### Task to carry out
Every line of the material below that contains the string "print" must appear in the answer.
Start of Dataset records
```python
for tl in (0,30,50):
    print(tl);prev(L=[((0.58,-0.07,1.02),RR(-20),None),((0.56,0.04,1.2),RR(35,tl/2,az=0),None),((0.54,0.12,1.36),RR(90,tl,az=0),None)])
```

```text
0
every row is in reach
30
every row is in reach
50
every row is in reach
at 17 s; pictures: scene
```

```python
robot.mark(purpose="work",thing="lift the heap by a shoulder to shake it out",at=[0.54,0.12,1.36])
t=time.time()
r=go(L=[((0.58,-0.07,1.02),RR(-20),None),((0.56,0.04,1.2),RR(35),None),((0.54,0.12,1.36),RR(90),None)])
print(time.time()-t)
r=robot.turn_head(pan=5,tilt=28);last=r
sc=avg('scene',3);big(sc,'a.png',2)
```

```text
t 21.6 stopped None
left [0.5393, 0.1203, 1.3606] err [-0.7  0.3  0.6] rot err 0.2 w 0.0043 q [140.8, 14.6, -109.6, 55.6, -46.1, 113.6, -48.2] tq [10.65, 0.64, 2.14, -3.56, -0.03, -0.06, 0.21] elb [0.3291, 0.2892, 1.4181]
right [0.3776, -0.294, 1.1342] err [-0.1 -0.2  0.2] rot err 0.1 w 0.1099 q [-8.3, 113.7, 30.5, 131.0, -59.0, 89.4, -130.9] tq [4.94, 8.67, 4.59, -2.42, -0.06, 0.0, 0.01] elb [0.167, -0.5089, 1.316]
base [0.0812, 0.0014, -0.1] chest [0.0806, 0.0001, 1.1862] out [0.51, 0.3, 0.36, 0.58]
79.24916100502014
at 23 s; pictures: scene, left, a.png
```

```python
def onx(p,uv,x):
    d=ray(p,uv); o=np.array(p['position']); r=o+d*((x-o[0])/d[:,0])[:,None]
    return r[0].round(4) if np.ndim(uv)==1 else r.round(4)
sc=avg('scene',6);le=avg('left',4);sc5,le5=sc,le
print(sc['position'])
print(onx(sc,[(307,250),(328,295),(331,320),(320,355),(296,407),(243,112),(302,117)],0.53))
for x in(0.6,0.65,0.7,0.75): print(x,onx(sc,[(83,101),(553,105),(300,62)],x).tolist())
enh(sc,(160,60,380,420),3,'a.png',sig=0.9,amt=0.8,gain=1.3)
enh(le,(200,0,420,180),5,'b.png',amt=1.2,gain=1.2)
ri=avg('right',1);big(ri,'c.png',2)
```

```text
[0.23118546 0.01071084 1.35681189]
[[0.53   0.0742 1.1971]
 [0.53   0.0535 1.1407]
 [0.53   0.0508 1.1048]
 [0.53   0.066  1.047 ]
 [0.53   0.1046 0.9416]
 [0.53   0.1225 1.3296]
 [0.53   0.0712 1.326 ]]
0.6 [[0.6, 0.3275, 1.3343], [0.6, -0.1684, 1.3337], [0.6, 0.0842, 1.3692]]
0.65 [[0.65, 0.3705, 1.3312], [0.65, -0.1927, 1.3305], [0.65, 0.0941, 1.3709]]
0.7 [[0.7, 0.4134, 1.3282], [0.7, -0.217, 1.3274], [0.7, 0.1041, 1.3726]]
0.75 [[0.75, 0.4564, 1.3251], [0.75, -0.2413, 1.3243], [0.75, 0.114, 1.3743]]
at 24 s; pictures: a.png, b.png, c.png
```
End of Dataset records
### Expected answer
    print(tl);prev(L=[((0.58,-0.07,1.02),RR(-20),None),((0.56,0.04,1.2),RR(35,tl/2,az=0),None),((0.54,0.12,1.36),RR(90,tl,az=0),None)])
print(time.time()-t)
print(sc['position'])
print(onx(sc,[(307,250),(328,295),(331,320),(320,355),(296,407),(243,112),(302,117)],0.53))
for x in(0.6,0.65,0.7,0.75): print(x,onx(sc,[(83,101),(553,105),(300,62)],x).tolist())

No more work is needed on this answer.